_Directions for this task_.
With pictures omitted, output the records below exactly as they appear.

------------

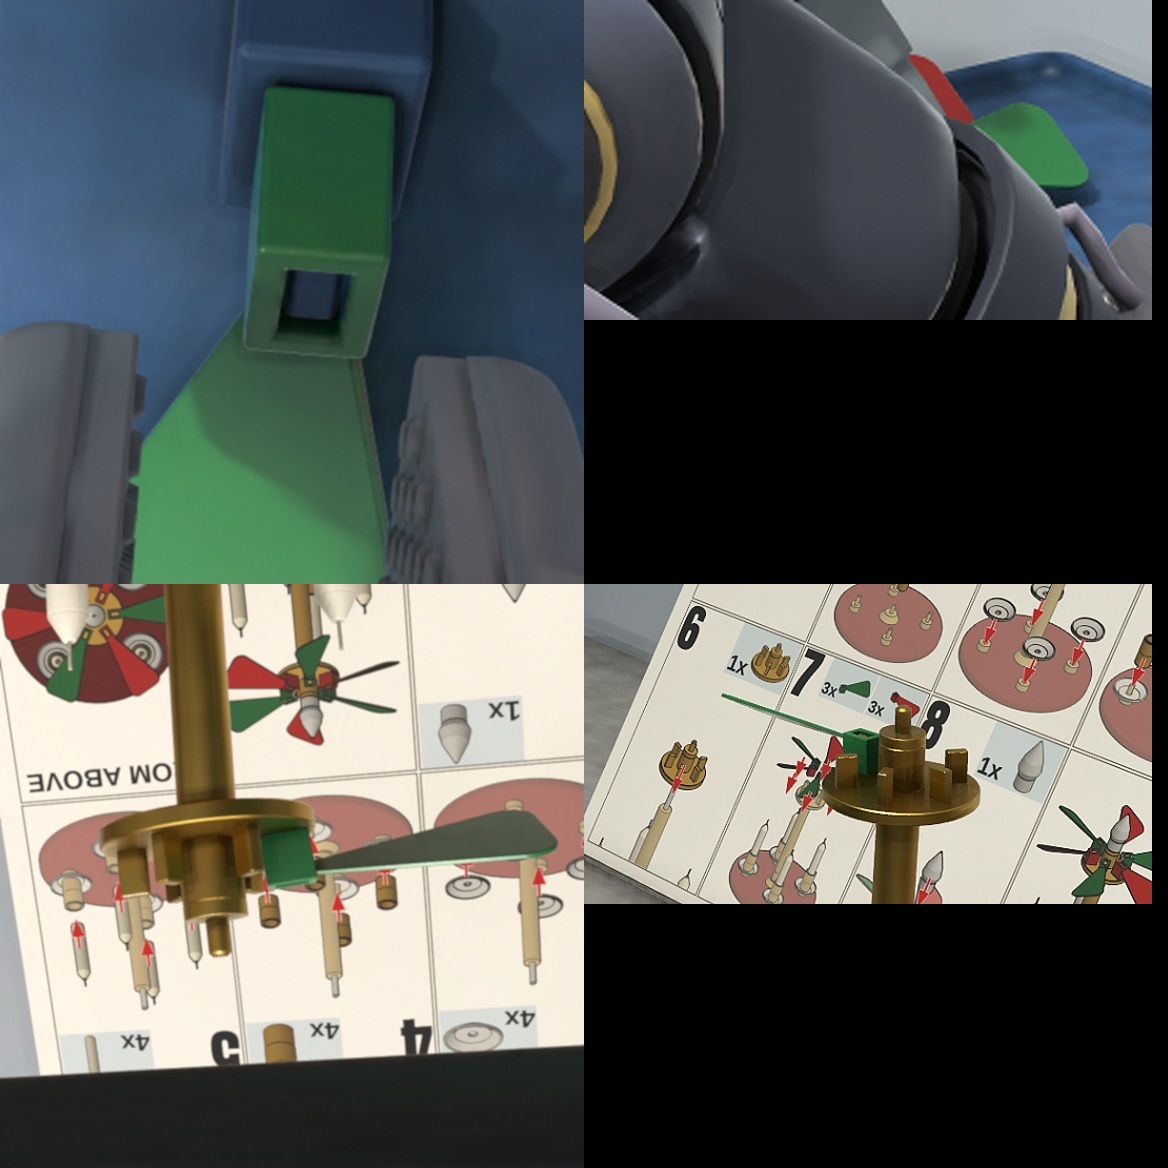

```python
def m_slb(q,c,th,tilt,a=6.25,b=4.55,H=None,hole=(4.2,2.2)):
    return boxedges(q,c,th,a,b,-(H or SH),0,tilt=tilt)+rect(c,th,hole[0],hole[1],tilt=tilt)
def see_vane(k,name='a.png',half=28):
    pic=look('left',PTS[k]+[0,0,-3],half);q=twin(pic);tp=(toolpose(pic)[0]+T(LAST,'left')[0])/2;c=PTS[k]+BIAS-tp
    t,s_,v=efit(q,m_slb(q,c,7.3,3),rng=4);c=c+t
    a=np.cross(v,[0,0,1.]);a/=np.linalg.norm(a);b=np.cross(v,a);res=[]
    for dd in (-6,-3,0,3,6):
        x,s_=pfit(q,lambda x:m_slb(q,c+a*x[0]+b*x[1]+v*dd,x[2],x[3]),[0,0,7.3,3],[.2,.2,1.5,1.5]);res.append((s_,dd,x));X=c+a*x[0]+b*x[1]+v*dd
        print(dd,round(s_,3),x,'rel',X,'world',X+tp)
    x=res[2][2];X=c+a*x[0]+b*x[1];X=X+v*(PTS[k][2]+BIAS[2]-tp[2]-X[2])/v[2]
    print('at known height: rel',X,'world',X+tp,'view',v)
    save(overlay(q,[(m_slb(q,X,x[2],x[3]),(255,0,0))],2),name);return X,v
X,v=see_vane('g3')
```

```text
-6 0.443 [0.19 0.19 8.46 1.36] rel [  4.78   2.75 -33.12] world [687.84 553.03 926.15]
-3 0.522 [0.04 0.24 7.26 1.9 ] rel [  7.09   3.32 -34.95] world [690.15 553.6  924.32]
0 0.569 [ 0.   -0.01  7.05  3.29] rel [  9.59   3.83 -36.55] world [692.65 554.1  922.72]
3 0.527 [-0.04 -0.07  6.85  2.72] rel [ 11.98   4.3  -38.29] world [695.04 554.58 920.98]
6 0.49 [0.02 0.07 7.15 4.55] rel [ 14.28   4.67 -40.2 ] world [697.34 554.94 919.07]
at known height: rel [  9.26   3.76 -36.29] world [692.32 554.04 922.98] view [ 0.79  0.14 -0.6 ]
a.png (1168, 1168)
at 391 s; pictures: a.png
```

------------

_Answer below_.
```python
def m_slb(q,c,th,tilt,a=6.25,b=4.55,H=None,hole=(4.2,2.2)):
    return boxedges(q,c,th,a,b,-(H or SH),0,tilt=tilt)+rect(c,th,hole[0],hole[1],tilt=tilt)
def see_vane(k,name='a.png',half=28):
    pic=look('left',PTS[k]+[0,0,-3],half);q=twin(pic);tp=(toolpose(pic)[0]+T(LAST,'left')[0])/2;c=PTS[k]+BIAS-tp
    t,s_,v=efit(q,m_slb(q,c,7.3,3),rng=4);c=c+t
    a=np.cross(v,[0,0,1.]);a/=np.linalg.norm(a);b=np.cross(v,a);res=[]
    for dd in (-6,-3,0,3,6):
        x,s_=pfit(q,lambda x:m_slb(q,c+a*x[0]+b*x[1]+v*dd,x[2],x[3]),[0,0,7.3,3],[.2,.2,1.5,1.5]);res.append((s_,dd,x));X=c+a*x[0]+b*x[1]+v*dd
        print(dd,round(s_,3),x,'rel',X,'world',X+tp)
    x=res[2][2];X=c+a*x[0]+b*x[1];X=X+v*(PTS[k][2]+BIAS[2]-tp[2]-X[2])/v[2]
    print('at known height: rel',X,'world',X+tp,'view',v)
    save(overlay(q,[(m_slb(q,X,x[2],x[3]),(255,0,0))],2),name);return X,v
X,v=see_vane('g3')
```

```text
-6 0.443 [0.19 0.19 8.46 1.36] rel [  4.78   2.75 -33.12] world [687.84 553.03 926.15]
-3 0.522 [0.04 0.24 7.26 1.9 ] rel [  7.09   3.32 -34.95] world [690.15 553.6  924.32]
0 0.569 [ 0.   -0.01  7.05  3.29] rel [  9.59   3.83 -36.55] world [692.65 554.1  922.72]
3 0.527 [-0.04 -0.07  6.85  2.72] rel [ 11.98   4.3  -38.29] world [695.04 554.58 920.98]
6 0.49 [0.02 0.07 7.15 4.55] rel [ 14.28   4.67 -40.2 ] world [697.34 554.94 919.07]
at known height: rel [  9.26   3.76 -36.29] world [692.32 554.04 922.98] view [ 0.79  0.14 -0.6 ]
a.png (1168, 1168)
at 391 s; pictures: a.png
```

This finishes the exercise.